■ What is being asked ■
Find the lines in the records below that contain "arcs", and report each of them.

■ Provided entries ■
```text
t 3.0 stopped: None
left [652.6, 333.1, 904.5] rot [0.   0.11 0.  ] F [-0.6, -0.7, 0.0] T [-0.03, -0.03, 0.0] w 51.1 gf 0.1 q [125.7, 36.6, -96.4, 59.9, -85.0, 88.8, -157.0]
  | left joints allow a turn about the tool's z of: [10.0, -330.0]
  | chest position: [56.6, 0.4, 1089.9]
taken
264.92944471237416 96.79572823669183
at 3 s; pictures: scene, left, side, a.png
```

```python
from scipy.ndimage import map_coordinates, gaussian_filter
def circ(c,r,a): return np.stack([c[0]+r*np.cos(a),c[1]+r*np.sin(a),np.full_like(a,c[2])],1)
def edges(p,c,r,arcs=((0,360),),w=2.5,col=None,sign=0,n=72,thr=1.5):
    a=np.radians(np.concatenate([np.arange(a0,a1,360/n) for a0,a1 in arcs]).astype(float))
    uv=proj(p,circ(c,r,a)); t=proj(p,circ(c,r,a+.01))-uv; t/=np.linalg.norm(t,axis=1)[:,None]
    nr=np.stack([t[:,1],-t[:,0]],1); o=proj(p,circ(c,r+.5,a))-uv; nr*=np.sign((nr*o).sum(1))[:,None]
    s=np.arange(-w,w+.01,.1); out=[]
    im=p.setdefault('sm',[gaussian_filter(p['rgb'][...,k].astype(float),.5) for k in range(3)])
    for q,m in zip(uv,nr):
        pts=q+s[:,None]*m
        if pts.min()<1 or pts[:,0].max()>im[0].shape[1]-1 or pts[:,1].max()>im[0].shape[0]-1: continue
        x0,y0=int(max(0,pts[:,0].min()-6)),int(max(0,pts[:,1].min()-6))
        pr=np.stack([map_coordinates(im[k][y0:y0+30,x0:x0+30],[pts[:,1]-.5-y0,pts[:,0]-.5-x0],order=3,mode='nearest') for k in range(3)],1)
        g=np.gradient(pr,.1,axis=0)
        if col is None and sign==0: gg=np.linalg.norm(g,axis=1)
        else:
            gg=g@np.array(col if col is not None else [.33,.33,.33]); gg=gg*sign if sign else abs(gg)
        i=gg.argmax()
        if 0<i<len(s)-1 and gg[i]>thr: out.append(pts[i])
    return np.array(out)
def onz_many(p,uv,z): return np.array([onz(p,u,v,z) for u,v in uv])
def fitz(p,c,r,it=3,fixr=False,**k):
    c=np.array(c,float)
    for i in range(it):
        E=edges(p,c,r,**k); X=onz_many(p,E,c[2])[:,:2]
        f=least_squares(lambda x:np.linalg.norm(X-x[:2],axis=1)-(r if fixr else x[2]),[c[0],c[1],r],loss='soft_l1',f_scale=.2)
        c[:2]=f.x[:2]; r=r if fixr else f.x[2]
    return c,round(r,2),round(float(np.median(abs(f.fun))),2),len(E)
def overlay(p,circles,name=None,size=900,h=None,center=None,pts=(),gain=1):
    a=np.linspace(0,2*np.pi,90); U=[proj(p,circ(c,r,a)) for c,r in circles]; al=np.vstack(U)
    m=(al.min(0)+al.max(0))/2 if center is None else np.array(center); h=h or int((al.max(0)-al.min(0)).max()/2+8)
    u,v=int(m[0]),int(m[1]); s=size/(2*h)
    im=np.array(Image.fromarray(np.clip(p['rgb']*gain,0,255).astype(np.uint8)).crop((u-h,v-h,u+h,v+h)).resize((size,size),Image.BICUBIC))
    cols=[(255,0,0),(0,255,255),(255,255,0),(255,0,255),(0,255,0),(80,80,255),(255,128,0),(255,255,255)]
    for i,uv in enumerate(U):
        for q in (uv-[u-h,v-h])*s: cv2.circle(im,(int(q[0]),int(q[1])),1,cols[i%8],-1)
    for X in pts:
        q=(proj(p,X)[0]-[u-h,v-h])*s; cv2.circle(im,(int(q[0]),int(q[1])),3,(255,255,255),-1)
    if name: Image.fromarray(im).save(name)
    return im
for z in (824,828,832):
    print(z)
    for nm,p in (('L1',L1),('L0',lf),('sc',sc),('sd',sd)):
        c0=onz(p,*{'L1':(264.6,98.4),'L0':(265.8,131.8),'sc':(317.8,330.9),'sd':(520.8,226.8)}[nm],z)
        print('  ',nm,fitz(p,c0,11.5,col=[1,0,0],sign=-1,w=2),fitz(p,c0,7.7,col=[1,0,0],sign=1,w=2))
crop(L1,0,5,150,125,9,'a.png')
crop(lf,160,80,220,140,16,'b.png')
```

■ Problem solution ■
def edges(p,c,r,arcs=((0,360),),w=2.5,col=None,sign=0,n=72,thr=1.5):
    a=np.radians(np.concatenate([np.arange(a0,a1,360/n) for a0,a1 in arcs]).astype(float))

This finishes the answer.